Cal Ballet’s prima ballerina Denise Dabrowski will get her first shot at dancing “Swan Lake” Act II in seven years, and the troupe is bringing back Mark Lanham, her partner in last year’s “Romeo and Juliet,” to dance the role of the prince.

Bennett’s “By Candlelight” will show up again this year, along with Patrick Nollet’s “Valse Triste,” a pure modern-dance duet that had its genesis in Three’s Company concerts.
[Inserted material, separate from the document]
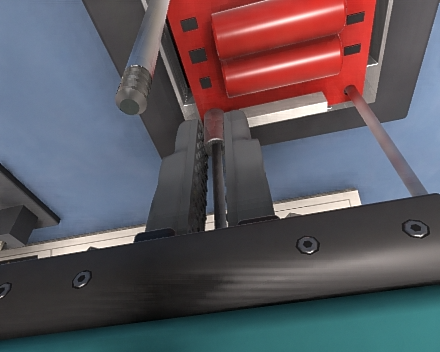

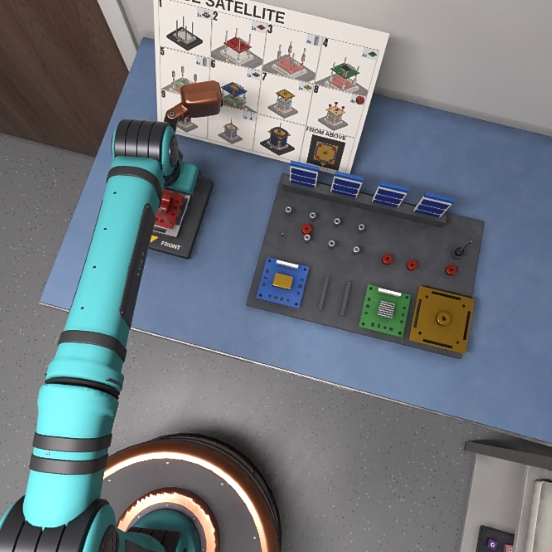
Three’s Company’s concert is being billed as a season-opener, but its real intent is to showcase the company and its repertory for the booking agents attending the Western Alliance of Arts Administrators annual conference in San Diego.

“We’re always uncomfortable with repertory, but the presenters are in town, and we wanted them to see some of our best work,” said co-director Jean Isaacs. “We had to pick out things that don’t involve Patrick Nollet and Denise Dabrowski, because they’re dancing with Cal Ballet this weekend.”

The one local premiere on Three’s Company’s program is a duet Isaacs designed during a teaching stint in Europe early this summer. But the troupe will put its best foot forward with “Tabula Rosa,” an ensemble work that earned kudos for the company in San Francisco recently. A critically acclaimed collaborative duo choreographed and danced by Betzi Roe and former Twyla Tharp principal John Malashock is also slated for this pair of low-tech performances.